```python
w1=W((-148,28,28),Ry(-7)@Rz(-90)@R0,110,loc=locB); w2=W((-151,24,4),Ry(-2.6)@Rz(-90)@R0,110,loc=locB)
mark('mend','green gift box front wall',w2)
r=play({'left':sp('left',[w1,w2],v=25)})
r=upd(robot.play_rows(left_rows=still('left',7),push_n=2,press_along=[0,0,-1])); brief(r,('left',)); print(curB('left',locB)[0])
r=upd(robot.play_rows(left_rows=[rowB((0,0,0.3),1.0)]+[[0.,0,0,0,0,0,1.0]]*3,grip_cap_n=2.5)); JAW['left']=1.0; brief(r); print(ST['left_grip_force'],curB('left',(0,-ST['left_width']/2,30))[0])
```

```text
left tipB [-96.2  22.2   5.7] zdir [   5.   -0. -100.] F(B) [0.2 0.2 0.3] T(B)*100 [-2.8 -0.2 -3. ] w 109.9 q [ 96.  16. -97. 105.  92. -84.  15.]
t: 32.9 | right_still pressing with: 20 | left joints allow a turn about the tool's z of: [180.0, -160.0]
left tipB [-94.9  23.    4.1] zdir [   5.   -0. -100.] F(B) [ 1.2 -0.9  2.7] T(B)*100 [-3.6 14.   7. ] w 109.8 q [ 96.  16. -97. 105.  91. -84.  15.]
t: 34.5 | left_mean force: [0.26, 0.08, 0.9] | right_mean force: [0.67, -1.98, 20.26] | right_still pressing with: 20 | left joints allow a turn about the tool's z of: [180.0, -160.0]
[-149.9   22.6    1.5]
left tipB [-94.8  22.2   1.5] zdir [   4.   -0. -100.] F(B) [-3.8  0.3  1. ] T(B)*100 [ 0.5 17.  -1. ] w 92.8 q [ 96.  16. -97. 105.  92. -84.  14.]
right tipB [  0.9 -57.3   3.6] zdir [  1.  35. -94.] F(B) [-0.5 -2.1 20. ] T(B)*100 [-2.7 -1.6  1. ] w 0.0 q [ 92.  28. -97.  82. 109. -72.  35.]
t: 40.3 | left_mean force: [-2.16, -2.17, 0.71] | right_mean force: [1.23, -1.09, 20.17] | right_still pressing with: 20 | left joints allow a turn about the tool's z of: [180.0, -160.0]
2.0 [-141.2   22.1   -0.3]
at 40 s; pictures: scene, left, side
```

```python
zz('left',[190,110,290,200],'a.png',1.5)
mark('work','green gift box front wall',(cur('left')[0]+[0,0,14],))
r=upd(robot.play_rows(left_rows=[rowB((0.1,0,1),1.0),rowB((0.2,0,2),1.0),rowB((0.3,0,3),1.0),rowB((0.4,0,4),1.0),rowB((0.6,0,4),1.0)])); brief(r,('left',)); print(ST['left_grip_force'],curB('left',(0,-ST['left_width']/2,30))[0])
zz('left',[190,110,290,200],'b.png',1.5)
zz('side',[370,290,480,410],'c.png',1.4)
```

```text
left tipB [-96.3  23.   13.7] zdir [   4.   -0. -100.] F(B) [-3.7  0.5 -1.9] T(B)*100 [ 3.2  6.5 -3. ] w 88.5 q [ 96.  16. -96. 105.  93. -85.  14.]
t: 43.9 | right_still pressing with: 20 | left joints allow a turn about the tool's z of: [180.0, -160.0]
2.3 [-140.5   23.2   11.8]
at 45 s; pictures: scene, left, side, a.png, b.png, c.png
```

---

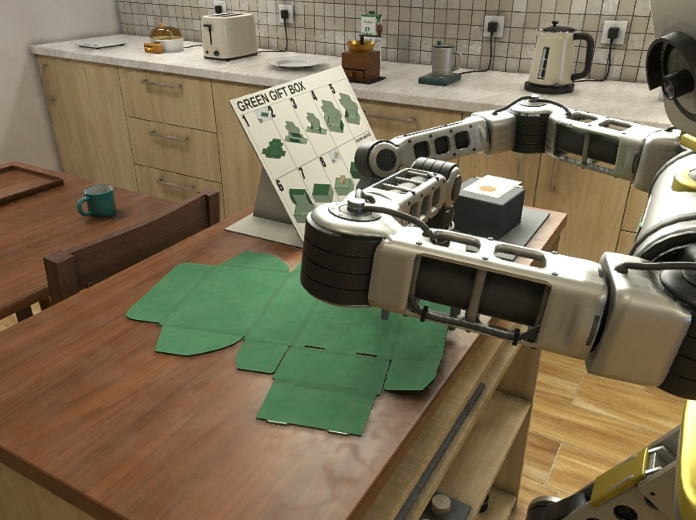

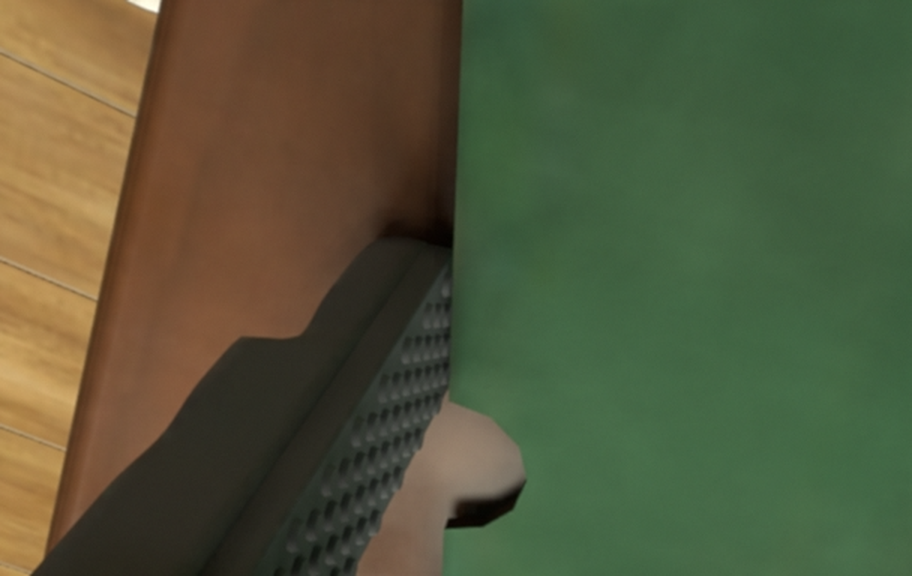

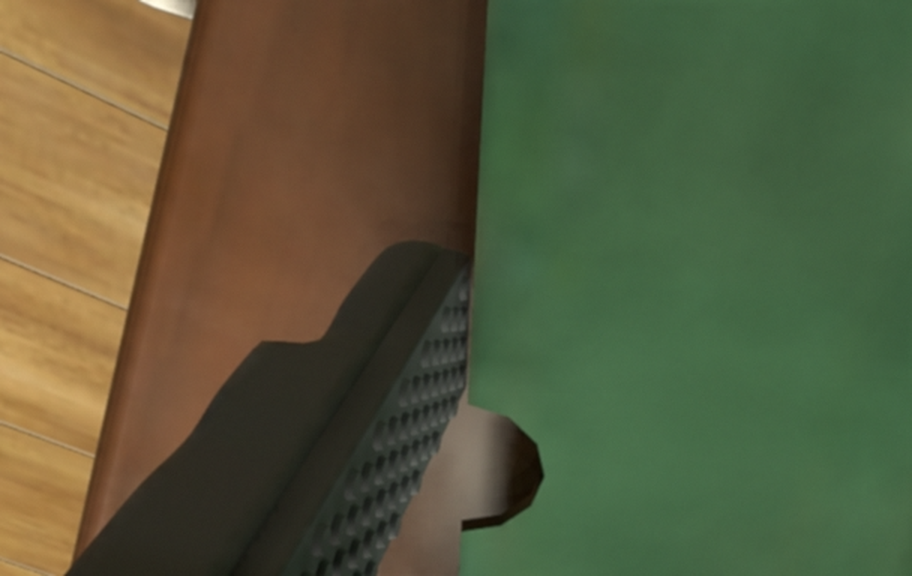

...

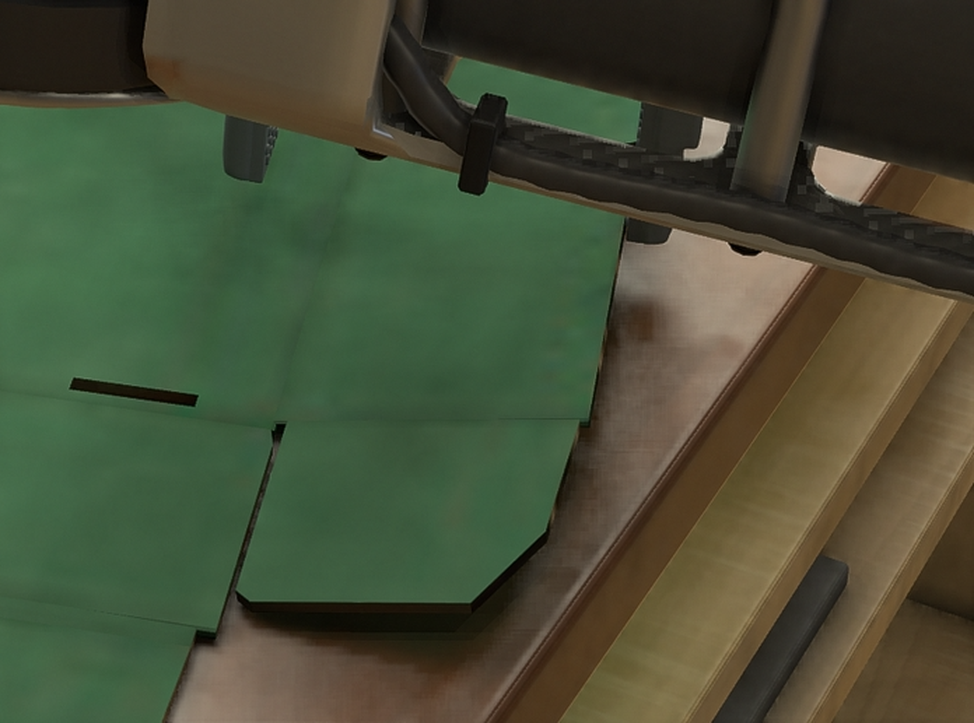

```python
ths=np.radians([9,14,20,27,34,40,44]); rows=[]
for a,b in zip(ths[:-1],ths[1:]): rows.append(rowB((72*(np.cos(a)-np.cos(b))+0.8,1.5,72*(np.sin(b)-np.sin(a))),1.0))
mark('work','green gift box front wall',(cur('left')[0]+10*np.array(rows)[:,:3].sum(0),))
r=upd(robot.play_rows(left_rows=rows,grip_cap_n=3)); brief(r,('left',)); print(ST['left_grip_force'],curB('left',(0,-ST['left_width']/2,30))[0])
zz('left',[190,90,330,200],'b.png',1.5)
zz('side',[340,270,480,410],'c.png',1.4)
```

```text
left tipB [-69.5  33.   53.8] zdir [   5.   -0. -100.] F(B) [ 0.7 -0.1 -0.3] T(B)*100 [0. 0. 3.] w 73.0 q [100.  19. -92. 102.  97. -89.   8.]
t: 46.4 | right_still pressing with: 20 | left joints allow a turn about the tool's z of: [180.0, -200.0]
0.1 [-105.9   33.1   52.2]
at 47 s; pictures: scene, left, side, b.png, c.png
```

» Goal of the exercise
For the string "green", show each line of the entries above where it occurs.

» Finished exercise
mark('mend','green gift box front wall',w2)
mark('work','green gift box front wall',(cur('left')[0]+[0,0,14],))
mark('work','green gift box front wall',(cur('left')[0]+10*np.array(rows)[:,:3].sum(0),))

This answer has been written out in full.